INP-WealthPk

Startups ecosystem gradually maturing in Pakistan

September 06, 2022

Aitizaz Hassan

According to the National ICT White Paper released by the Ministry of Information Technology and Telecommunication (MoITT), entrepreneurship in Pakistan is already on the rise.

Since 2010, nearly 800 startups have been established, 60% of which are still active with 100% successful fundraising and investment, indicating vast opportunities for local startups and increased investors’ interest. Correspondingly, a startups ecosystem is slowly maturing in Pakistan.

The white paper said the Government of Pakistan, at both the provincial and federal level, is carrying out initiatives to promote startup culture. License for Pakistan's first private equity (PE) and venture capital (VC) funds was approved by the Securities and Exchange Commission of Pakistan (SECP) in 2017.

“Universities and academia promote entrepreneurship, particularly by providing space for students to test and incubate potential businesses and learn entrepreneurial skills,” said the white paper.

Startups were provided funding by corporations, foundations and government for early stage to accelerate their growth. Planet N, a tech investment firm, has invested in 14 startups across e-commerce, fintech, edutech and renewable sectors. Incubators provide management services and secondary support services to help new startups’ setup on ground. The government has funded incubation centers in all four provinces.

According Badar Khushnood, Chairman Pakistan Software House Association (P@SHA), the startup has shown appreciable performance despite challenging environment.
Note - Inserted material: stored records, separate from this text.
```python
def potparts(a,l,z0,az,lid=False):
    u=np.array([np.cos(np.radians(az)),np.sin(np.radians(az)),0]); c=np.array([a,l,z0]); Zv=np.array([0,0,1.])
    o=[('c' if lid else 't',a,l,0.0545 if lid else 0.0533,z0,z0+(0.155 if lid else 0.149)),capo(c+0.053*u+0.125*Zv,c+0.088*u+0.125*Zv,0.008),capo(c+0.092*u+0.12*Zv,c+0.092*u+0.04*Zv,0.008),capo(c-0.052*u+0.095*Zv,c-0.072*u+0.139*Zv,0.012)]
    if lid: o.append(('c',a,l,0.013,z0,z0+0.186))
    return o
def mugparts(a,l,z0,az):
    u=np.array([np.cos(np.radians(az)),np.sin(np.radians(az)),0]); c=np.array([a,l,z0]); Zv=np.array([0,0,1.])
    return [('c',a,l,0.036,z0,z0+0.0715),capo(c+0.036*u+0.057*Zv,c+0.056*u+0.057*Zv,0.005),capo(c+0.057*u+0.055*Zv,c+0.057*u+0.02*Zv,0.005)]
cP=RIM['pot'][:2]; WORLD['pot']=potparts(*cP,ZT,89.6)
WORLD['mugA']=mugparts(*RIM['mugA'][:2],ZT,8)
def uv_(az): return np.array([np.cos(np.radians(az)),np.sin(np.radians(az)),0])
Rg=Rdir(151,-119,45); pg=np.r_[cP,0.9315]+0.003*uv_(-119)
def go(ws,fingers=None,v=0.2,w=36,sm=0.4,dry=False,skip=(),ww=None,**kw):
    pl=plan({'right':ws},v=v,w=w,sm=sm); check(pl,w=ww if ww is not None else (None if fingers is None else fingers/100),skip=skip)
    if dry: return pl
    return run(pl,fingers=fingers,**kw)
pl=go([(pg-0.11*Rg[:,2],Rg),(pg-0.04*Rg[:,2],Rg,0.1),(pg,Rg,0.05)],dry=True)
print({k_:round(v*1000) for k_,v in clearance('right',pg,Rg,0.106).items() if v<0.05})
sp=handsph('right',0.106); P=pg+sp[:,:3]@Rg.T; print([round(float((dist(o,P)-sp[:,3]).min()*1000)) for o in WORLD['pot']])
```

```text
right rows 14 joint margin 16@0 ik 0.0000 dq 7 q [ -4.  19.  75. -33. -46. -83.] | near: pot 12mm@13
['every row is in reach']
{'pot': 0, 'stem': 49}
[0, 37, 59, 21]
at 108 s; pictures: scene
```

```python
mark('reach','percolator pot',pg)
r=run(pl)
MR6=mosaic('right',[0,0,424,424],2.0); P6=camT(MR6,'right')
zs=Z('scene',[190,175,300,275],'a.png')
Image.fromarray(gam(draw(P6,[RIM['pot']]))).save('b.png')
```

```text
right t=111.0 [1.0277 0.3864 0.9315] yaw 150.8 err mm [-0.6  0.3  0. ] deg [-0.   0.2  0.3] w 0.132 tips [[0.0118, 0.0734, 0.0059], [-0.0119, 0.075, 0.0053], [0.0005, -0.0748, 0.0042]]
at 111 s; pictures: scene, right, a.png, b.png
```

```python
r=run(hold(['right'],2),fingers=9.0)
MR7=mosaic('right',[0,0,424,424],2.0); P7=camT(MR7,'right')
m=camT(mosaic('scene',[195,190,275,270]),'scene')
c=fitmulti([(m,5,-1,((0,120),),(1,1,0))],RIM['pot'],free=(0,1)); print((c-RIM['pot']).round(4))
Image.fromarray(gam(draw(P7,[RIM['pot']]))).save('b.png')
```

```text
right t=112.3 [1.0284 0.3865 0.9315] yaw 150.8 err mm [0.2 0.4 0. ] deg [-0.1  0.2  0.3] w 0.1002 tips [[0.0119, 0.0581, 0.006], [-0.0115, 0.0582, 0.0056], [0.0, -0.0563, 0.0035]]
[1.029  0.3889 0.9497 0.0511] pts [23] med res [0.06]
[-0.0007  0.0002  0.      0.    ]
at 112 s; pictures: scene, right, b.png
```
Badar suggested that firstly the government should revise startup definition as per global standards. He said the existing startup definition by the SECP does not include a few startups that have a chance of scaling.

“This will limit the availability of any facility or scheme the government will offer to startups. There is a need to revise and standardize the definition of startups. For example, the current SECP definition has a turnover limit of Rs100 million (565K USD). In comparison, India has 1 billion INR (13.5 million USD) limit,” Badar mentioned.

He said that when the founders sell shares or when the employees sell options, the government should put a flat tax rate of 5% to incentivize them, aiming to bring cash back.

Badar said that companies are not incentivized to bring revenue to Pakistan, but only cost of operations. Founders do not see benefit in liquidating their stocks in companies abroad and bring cash to Pakistan, and rather they park their revenue outside Pakistan.

“This trend does not help Pakistan's economy. A financial rebate program would help provide incentives to founders to bring cash back in Pakistan,” Badar said.

The P@SHA chairman said Pakistan needs to improve access to finance in startups business. He said startups need collaboration with commercial banks to facilitate the framework to secure investment. There is an absence of early-stage startup funding, for which public-private partnership is needed.

“To build an organized startup ecosystem in Pakistan, research and development area must be incentivized. This is a support policy practiced throughout the IT economies. Such policies encourage innovation and entrepreneurship through guidance, mentorship, and support,” he said.